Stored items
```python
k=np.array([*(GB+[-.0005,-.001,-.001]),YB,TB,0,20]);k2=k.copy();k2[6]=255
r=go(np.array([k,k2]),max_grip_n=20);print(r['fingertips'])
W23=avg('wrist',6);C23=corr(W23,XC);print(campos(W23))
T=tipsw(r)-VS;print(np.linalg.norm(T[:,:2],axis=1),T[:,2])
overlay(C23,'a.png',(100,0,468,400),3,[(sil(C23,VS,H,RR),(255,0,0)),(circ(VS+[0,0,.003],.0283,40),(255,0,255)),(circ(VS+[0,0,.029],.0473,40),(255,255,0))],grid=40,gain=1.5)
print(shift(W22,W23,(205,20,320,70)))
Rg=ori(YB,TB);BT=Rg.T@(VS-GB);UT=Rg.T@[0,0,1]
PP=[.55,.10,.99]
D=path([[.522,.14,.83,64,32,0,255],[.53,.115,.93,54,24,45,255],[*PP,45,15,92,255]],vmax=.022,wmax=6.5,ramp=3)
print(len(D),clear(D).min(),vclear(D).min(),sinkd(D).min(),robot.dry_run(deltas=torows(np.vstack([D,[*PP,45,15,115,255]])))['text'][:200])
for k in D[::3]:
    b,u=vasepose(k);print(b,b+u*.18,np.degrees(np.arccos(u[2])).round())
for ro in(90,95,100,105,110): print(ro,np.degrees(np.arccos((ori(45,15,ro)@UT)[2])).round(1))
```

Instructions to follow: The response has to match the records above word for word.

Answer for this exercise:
```python
k=np.array([*(GB+[-.0005,-.001,-.001]),YB,TB,0,20]);k2=k.copy();k2[6]=255
r=go(np.array([k,k2]),max_grip_n=20);print(r['fingertips'])
W23=avg('wrist',6);C23=corr(W23,XC);print(campos(W23))
T=tipsw(r)-VS;print(np.linalg.norm(T[:,:2],axis=1),T[:,2])
overlay(C23,'a.png',(100,0,468,400),3,[(sil(C23,VS,H,RR),(255,0,0)),(circ(VS+[0,0,.003],.0283,40),(255,0,255)),(circ(VS+[0,0,.029],.0473,40),(255,255,0))],grid=40,gain=1.5)
print(shift(W22,W23,(205,20,320,70)))
Rg=ori(YB,TB);BT=Rg.T@(VS-GB);UT=Rg.T@[0,0,1]
PP=[.55,.10,.99]
D=path([[.522,.14,.83,64,32,0,255],[.53,.115,.93,54,24,45,255],[*PP,45,15,92,255]],vmax=.022,wmax=6.5,ramp=3)
print(len(D),clear(D).min(),vclear(D).min(),sinkd(D).min(),robot.dry_run(deltas=torows(np.vstack([D,[*PP,45,15,115,255]])))['text'][:200])
for k in D[::3]:
    b,u=vasepose(k);print(b,b+u*.18,np.degrees(np.arccos(u[2])).round())
for ro in(90,95,100,105,110): print(ro,np.degrees(np.arccos((ori(45,15,ro)@UT)[2])).round(1))
```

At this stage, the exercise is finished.